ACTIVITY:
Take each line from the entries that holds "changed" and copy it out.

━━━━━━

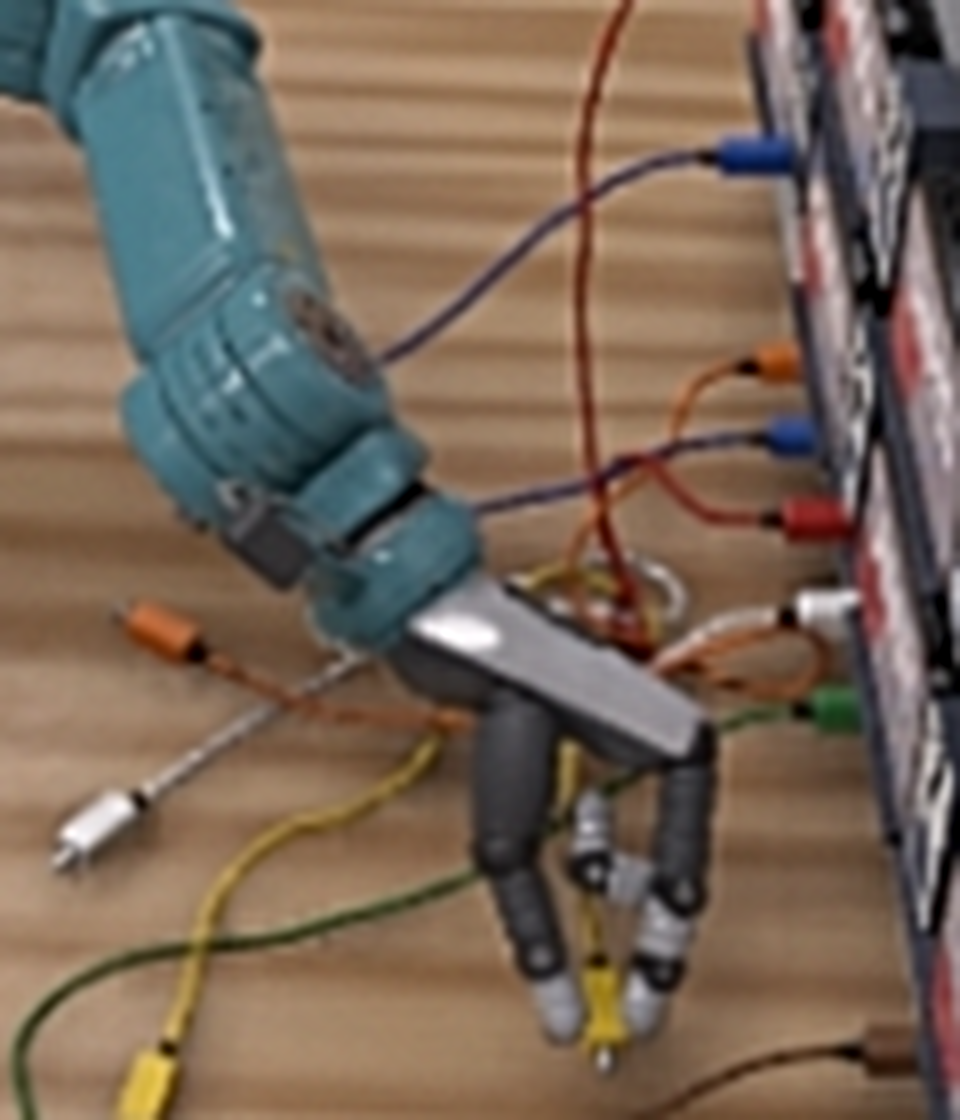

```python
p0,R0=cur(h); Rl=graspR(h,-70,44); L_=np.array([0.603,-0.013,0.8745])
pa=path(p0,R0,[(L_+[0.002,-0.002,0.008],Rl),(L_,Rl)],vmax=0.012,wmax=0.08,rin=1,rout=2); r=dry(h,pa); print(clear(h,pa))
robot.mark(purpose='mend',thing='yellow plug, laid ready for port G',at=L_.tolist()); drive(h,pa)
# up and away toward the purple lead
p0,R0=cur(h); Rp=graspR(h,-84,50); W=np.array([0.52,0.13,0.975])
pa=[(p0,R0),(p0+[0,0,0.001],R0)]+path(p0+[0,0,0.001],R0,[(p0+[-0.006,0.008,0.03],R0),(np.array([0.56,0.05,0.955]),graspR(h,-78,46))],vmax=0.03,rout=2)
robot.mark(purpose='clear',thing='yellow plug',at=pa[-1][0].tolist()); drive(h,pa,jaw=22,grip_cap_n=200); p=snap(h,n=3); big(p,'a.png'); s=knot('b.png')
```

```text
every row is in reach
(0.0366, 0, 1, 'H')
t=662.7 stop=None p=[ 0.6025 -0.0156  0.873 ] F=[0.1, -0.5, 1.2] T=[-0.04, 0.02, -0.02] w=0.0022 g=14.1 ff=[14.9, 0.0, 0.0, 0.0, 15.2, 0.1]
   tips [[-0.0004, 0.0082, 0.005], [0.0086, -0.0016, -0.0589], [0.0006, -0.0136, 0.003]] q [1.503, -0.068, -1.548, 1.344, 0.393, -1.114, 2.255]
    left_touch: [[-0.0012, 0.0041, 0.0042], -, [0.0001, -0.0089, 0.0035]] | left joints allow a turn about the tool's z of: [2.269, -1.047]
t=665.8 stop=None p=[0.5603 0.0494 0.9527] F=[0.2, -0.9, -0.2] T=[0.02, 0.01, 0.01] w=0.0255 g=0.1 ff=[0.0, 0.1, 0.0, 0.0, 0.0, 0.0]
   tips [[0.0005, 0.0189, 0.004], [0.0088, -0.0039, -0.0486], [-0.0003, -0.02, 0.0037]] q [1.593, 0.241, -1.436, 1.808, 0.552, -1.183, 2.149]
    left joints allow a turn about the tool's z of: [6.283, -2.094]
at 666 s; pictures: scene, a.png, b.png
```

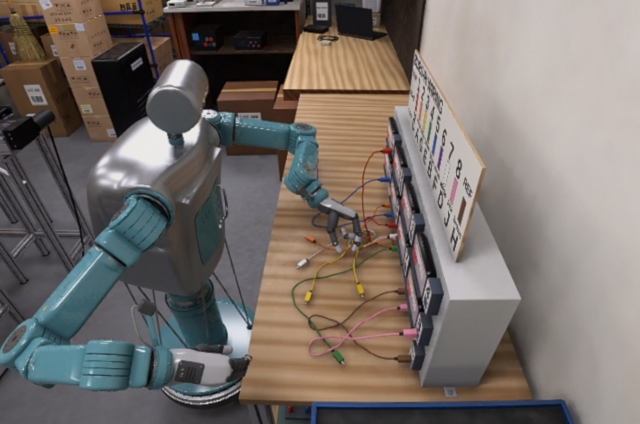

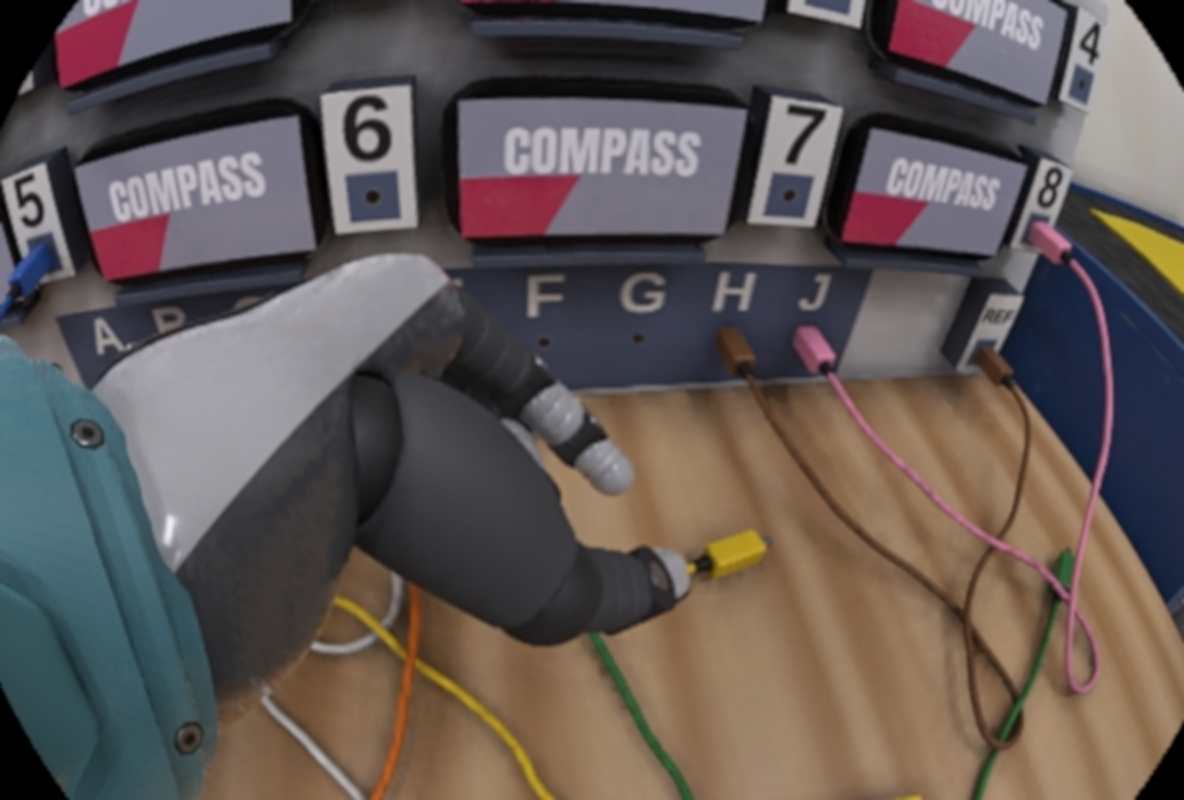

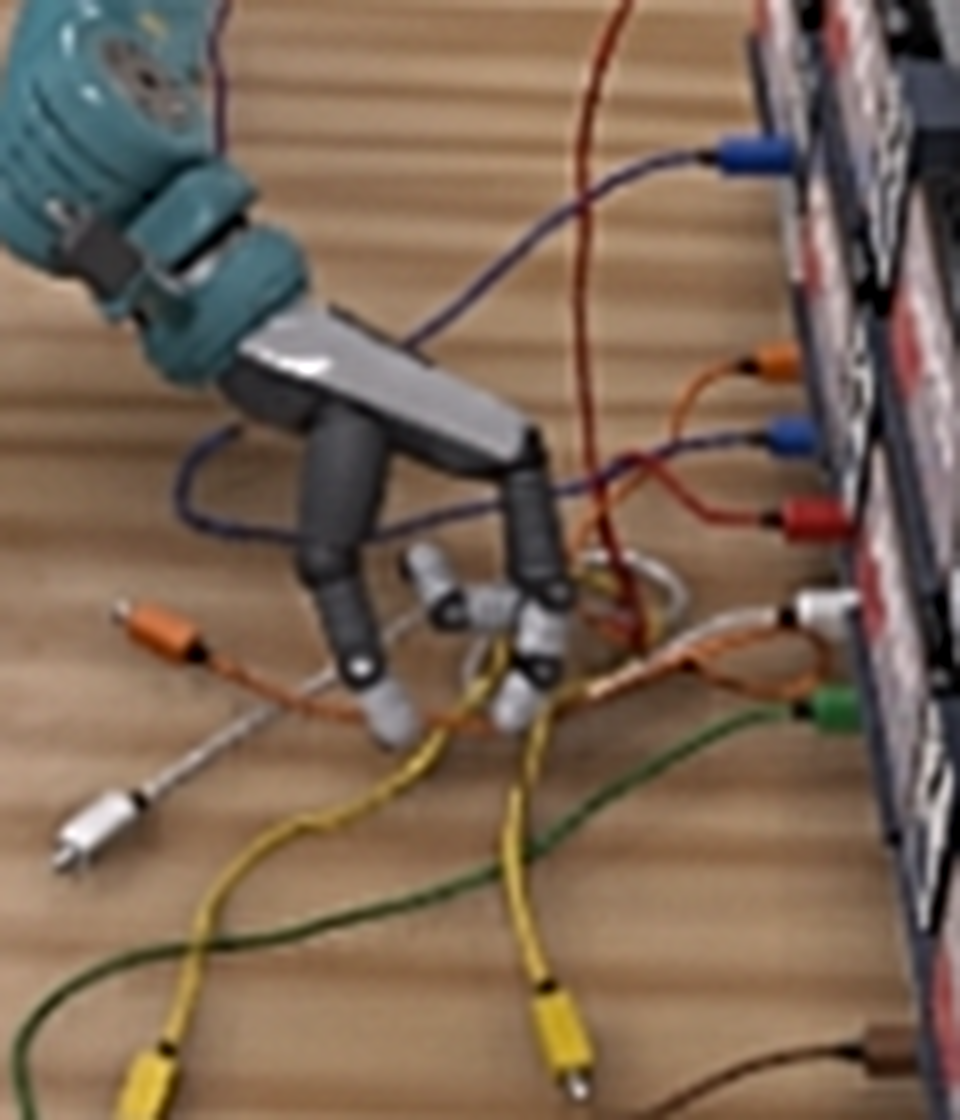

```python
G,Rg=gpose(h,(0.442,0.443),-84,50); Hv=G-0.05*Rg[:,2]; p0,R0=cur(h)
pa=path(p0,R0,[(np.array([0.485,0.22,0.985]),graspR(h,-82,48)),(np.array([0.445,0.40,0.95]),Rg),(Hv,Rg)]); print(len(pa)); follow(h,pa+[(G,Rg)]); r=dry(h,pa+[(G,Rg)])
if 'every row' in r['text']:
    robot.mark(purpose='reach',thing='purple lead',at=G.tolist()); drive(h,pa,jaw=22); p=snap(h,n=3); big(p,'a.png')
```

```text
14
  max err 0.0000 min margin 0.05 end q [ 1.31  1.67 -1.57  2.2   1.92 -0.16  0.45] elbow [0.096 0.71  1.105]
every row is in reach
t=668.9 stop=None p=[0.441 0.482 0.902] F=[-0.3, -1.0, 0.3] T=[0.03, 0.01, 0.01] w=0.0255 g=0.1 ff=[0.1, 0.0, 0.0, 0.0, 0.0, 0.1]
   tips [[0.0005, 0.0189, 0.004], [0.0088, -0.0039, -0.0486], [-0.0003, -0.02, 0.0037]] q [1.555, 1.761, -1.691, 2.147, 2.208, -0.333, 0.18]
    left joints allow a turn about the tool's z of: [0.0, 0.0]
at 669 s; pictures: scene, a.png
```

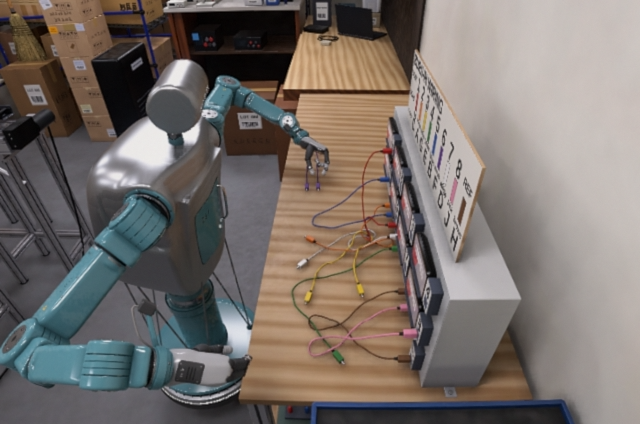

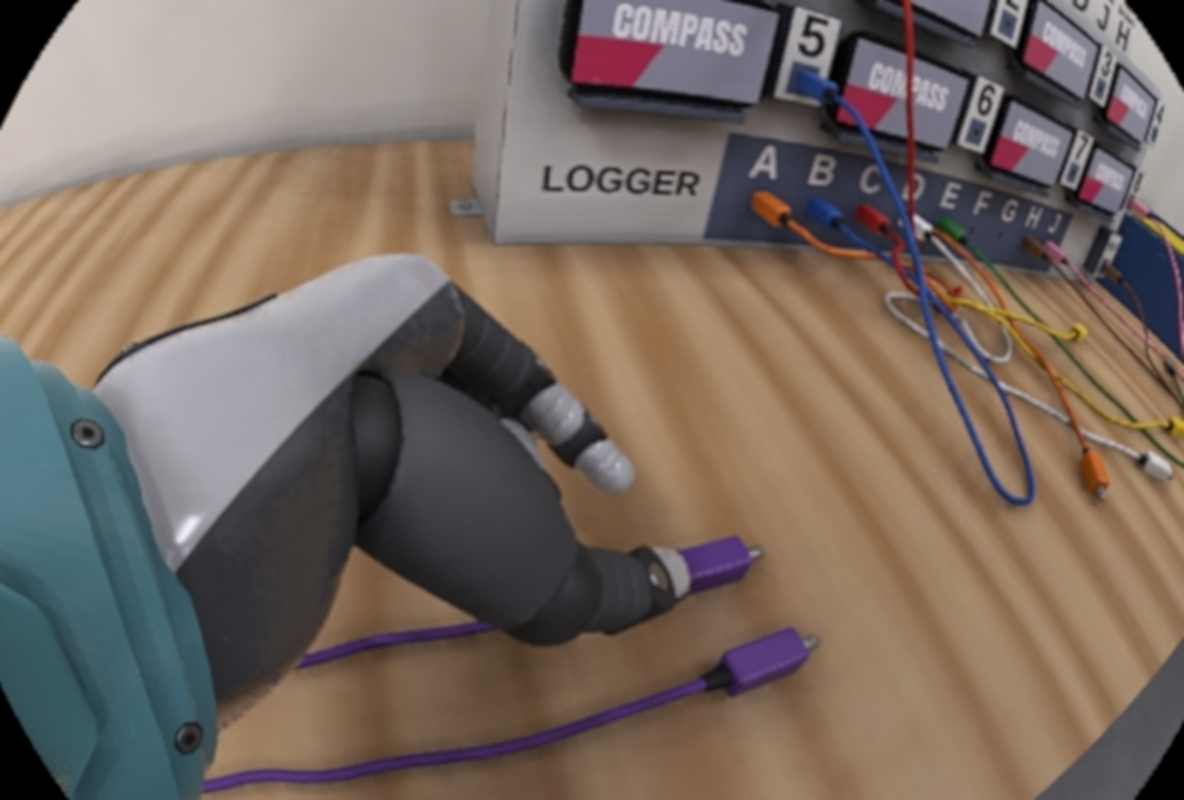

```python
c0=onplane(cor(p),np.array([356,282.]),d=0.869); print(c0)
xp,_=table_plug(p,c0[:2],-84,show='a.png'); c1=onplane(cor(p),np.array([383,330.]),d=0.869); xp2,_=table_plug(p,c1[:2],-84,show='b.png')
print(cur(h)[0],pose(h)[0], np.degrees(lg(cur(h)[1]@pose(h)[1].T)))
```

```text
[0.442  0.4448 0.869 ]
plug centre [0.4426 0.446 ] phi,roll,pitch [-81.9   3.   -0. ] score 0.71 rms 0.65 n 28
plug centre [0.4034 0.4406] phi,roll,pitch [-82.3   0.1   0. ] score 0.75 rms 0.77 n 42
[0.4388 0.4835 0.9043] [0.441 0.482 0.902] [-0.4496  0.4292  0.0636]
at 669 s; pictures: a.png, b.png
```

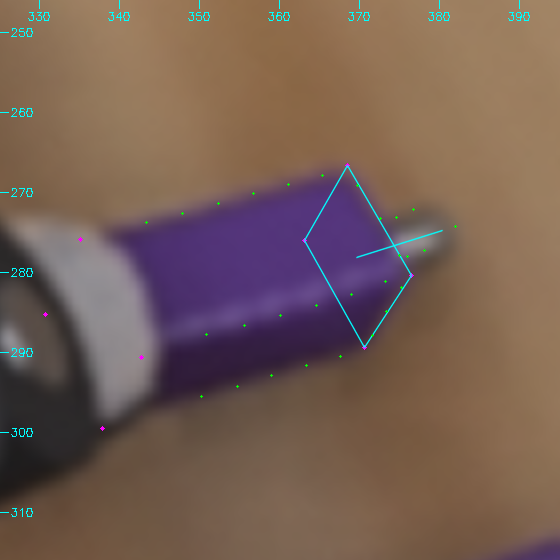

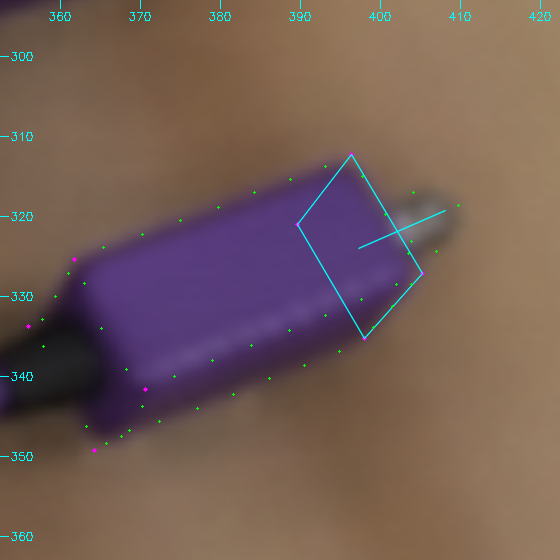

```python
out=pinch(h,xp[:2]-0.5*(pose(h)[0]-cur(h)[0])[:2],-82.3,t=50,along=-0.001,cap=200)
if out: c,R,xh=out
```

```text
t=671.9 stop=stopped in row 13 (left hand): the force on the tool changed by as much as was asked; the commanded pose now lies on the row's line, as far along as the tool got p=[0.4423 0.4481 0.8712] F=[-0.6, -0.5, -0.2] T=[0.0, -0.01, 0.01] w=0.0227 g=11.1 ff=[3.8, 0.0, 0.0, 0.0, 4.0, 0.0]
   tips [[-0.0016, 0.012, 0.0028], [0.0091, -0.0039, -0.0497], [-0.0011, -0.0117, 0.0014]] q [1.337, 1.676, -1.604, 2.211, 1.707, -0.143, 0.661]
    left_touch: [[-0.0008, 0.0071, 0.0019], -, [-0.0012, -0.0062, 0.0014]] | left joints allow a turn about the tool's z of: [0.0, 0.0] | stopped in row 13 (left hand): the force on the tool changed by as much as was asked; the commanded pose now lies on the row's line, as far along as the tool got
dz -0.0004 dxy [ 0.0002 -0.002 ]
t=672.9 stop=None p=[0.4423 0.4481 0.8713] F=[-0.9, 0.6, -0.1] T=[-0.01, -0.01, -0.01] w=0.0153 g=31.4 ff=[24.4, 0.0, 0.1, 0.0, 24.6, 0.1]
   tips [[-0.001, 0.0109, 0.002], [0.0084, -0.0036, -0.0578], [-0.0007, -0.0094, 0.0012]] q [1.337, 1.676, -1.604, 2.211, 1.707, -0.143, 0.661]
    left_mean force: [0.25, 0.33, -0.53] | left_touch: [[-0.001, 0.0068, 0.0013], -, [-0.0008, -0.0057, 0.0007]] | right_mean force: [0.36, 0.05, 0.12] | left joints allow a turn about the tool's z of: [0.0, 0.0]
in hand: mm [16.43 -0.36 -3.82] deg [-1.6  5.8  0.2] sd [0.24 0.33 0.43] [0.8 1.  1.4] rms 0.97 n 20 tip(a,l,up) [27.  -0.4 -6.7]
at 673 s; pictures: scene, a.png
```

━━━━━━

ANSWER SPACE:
t=671.9 stop=stopped in row 13 (left hand): the force on the tool changed by as much as was asked; the commanded pose now lies on the row's line, as far along as the tool got p=[0.4423 0.4481 0.8712] F=[-0.6, -0.5, -0.2] T=[0.0, -0.01, 0.01] w=0.0227 g=11.1 ff=[3.8, 0.0, 0.0, 0.0, 4.0, 0.0]
    left_touch: [[-0.0008, 0.0071, 0.0019], -, [-0.0012, -0.0062, 0.0014]] | left joints allow a turn about the tool's z of: [0.0, 0.0] | stopped in row 13 (left hand): the force on the tool changed by as much as was asked; the commanded pose now lies on the row's line, as far along as the tool got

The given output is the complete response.